Кардинал закусил себе губы, нагнулся к своему соседу, аббату церкви св. Женевьевы, и сказал ему вполголоса:
– Однако, забавных же послов прислал нам, в качестве сватов, г. эрцгерцог.
– Ваше преосвященство, – ответил аббат: – напрасно относитесь с такою предупредительностью к этим фламандским боровам. Не мечите бисера перед свиньями!
– Вернее будет сказать – свиней перед бисером… – заметил кардинал, улыбнувшись.
Весь маленький двор кардинала пришел в восторг от этой игры слов. Кардинал почувствовал некоторое облегчение: он расквитался с Коппенолем и, кстати, сказал удачный каламбур.
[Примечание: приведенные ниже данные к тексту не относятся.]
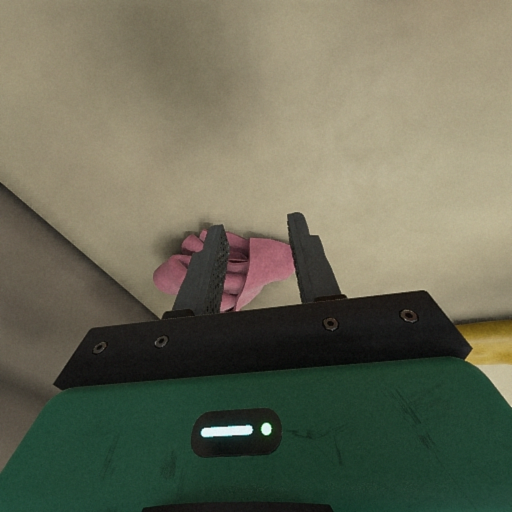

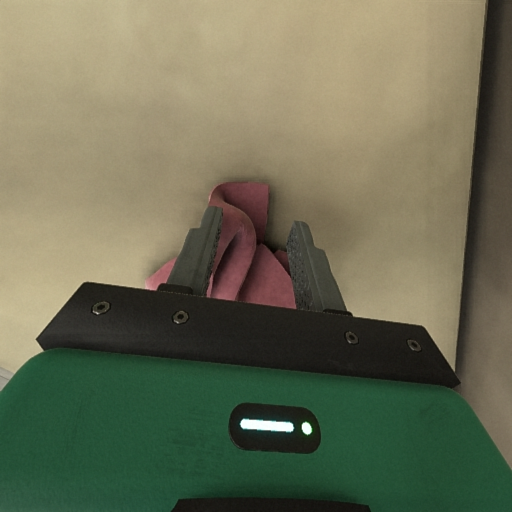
Теперь пусть те из наших читателей, которые имеют способность обобщить какую-нибудь картину или идею, как нынче принято говорить, позволят нам предложить им вопрос – могут ли они составить себе ясное понятие о том зрелище, которое в настоящую минуту представлял обширный параллелограмм большой залы судебного здания? Посреди залы прислоненная к западной стене, возвышалась пространная и роскошная эстрада, на которую всходили один за другим, в небольшую стрельчатую дверь, разные высокопоставленные лица, имена которых выкрикивал привратник. На первых скамейках сидели более почетные лица, укутанные в горностаевый мех, пурпур и бархат. Вокруг эстрады, на которой царило величественное молчание, под нею, насупротив, словом, всюду шум и толкотня. Тысячи взоров обращены были на эстраду, тысячи уст шепотом повторяли имена занимавших её лиц. Во всяком случае, любопытное зрелище, достойное обратить на себя внимание толпы. Но что это там, в углублении, за подмостки, с четырьмя полосатыми фиглярами на них и четырьмя другими под ними? Что это за человек стоит возле подмостков, в черном сюртуке и с бледным лицом? Увы! любезный читатель, это Пьер Гренгуар со своим прологом. А ведь мы совсем было забыли о них.
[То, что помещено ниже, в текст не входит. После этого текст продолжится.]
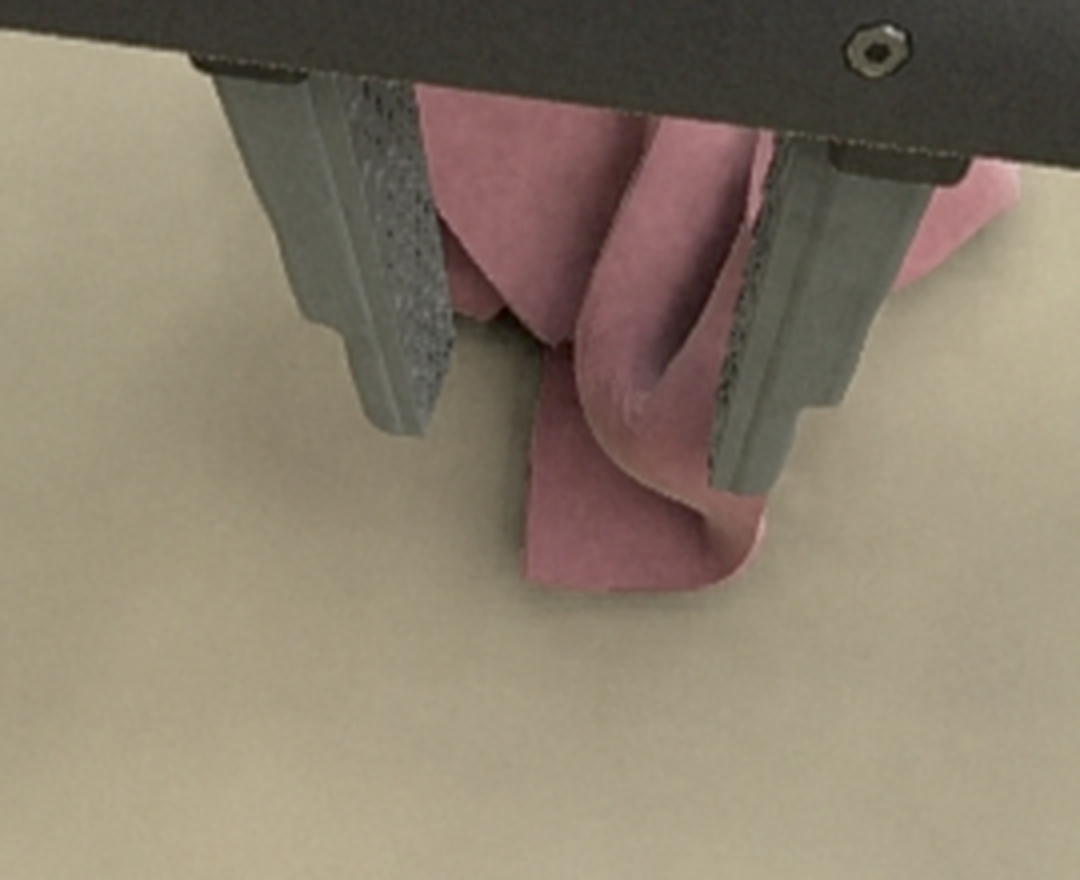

Случилось именно то, чего он опасался. С тех пор, как вошел кардинал, Гренгуар не переставал суетиться, стараясь спасти свой пролог. Сначала он убеждал актеров, остановившихся играть, продолжать и говорить погромче. Затем, убедившись в том, что никто их не слушает, он сам же остановил их, и в течение четвертьчасового перерыва не переставал топать ногою, судорожно потирать руки, обращаться к Жискетте и Лиенарде, убеждать своих соседей в том, что пролог сейчас возобновится. Но все было тщетно: никто не сводил глаз с кардинала, с послов, с эстрады, сделавшихся фокусом, на котором сосредоточились все взоры. Нужно полагать также, – и мы высказываем это с сожалением, – что пролог начал уже порядком-таки надоедать аудитории в то время, как прибытие кардинала произвело такую неприятную для автора диверсию. В конце концов, на эстраде, как и на мраморном столе, разыгрывалось, в сущности, одно и то же представление – столкновение дворянства, духовенства, торговли и труда; а многие предпочитали даже видеть представителей этих четырех классов общества живыми, дышащими, разговаривающими, кланяющимися друг другу, олицетворенными в лице фламандских послов, кардинала и его свиты, Коппеноля и его нового собеседника, чем нарумяненными, наряженными, говорящими какими-то стихами, изображающими из себя каких– то чучел, облеченных, по воле Гренгуара, в белые и желтые хламиды.